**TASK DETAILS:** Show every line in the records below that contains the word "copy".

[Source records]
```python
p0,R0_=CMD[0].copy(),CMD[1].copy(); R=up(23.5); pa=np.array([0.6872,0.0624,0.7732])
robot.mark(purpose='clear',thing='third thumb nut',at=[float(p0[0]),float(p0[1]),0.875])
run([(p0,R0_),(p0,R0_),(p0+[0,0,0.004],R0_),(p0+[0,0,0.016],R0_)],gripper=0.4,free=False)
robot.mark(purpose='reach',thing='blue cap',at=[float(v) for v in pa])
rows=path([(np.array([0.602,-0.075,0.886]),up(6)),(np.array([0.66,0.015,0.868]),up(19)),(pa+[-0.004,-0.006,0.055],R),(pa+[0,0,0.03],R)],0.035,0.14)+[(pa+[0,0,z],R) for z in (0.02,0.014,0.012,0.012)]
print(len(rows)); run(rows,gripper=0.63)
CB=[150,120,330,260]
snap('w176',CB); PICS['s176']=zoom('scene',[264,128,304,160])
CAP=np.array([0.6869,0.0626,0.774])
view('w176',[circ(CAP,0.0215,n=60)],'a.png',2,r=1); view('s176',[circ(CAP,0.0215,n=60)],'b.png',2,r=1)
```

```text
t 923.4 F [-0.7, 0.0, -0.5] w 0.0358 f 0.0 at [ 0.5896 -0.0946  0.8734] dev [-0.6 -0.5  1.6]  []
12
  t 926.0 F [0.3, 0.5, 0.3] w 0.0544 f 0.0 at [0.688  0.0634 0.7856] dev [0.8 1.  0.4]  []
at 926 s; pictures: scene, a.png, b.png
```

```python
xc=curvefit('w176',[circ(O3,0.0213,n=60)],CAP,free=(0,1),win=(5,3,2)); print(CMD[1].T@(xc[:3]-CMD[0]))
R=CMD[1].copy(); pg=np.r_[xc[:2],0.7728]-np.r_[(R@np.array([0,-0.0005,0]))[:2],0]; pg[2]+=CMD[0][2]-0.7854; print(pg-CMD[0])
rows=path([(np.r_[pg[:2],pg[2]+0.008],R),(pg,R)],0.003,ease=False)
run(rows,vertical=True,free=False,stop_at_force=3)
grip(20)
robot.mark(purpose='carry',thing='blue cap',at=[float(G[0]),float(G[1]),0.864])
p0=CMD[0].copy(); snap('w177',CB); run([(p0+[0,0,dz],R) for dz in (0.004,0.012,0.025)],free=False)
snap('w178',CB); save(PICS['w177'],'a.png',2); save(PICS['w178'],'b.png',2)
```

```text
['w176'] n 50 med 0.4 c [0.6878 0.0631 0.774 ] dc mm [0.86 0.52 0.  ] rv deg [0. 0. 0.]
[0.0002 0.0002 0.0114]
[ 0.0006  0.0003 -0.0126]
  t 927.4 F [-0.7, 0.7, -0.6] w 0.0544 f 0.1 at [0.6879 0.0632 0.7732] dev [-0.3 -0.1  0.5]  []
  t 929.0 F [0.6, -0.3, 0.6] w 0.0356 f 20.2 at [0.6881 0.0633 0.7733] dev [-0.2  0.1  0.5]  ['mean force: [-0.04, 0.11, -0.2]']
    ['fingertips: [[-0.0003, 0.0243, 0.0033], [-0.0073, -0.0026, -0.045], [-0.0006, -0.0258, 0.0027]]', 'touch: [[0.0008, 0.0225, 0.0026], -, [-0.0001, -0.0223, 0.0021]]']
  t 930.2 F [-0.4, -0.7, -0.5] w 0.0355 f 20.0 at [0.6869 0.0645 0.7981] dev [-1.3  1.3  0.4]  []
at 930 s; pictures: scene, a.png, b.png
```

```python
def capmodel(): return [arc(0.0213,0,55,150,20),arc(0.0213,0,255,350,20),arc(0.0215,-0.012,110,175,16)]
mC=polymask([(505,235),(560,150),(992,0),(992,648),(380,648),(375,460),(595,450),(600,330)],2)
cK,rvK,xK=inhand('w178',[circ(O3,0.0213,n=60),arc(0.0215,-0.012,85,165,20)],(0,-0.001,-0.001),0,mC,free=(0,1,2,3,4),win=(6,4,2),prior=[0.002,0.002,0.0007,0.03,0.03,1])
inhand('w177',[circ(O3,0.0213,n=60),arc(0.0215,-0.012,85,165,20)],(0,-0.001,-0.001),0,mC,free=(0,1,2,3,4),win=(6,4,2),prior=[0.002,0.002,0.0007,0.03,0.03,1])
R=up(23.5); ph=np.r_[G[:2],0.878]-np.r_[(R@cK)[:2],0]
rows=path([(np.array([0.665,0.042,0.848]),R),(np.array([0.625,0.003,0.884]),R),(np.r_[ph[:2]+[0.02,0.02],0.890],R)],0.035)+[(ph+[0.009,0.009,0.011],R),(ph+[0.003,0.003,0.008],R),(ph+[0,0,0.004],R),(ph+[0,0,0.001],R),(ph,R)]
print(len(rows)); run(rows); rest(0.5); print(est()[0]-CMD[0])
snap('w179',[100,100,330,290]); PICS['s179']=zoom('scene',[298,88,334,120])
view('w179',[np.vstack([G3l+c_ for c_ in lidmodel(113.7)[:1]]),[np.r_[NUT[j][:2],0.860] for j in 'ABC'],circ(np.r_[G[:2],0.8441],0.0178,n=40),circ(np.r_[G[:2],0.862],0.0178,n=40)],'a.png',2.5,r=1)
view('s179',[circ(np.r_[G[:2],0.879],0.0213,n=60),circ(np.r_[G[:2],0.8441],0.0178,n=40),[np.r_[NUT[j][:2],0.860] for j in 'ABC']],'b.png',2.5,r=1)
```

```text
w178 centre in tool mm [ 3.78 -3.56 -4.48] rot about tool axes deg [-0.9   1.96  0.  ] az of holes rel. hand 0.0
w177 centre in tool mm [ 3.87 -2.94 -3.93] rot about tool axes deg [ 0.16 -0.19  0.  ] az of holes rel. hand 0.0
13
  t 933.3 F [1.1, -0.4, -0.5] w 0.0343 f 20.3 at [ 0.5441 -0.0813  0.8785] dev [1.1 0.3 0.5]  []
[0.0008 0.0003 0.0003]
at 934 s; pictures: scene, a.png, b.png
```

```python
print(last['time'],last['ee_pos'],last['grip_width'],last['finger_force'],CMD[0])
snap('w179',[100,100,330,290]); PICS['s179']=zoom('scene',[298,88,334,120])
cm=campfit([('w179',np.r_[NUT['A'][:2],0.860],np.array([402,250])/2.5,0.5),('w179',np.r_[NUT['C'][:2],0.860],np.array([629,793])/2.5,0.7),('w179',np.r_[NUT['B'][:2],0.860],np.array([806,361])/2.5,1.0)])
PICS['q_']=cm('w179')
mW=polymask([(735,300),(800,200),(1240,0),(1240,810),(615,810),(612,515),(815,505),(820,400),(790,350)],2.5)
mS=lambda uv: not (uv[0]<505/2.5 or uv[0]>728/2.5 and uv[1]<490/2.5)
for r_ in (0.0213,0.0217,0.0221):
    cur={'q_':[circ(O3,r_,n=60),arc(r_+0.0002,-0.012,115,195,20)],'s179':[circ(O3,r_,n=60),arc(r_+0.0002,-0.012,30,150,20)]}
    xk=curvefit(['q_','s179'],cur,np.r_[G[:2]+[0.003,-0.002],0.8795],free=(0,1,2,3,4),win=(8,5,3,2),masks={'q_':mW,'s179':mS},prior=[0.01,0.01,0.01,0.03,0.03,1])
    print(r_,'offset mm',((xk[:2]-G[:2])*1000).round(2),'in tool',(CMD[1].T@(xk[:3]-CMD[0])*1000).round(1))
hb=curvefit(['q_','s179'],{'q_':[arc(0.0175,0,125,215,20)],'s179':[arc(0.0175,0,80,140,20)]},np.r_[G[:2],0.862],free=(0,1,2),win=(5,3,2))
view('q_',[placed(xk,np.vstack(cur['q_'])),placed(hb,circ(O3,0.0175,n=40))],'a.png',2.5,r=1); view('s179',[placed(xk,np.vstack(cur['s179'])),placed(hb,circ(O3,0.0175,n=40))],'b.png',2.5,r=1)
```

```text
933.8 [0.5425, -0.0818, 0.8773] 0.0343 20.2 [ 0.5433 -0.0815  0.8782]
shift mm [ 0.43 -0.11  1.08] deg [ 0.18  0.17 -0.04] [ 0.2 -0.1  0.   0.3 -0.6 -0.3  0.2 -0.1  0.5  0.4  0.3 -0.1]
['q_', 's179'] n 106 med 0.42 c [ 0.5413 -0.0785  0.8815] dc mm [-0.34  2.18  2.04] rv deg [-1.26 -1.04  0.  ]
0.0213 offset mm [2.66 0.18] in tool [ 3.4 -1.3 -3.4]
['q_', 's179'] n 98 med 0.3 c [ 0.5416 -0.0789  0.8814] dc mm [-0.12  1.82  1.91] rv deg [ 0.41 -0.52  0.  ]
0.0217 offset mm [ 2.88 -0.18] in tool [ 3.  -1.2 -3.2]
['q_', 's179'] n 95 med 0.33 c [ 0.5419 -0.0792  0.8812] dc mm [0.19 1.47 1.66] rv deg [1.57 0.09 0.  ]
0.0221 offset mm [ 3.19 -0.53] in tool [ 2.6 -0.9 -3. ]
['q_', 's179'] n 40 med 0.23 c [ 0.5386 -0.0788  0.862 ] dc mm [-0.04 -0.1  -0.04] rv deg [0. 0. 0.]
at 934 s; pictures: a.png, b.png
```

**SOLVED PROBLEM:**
p0,R0_=CMD[0].copy(),CMD[1].copy(); R=up(23.5); pa=np.array([0.6872,0.0624,0.7732])
R=CMD[1].copy(); pg=np.r_[xc[:2],0.7728]-np.r_[(R@np.array([0,-0.0005,0]))[:2],0]; pg[2]+=CMD[0][2]-0.7854; print(pg-CMD[0])
p0=CMD[0].copy(); snap('w177',CB); run([(p0+[0,0,dz],R) for dz in (0.004,0.012,0.025)],free=False)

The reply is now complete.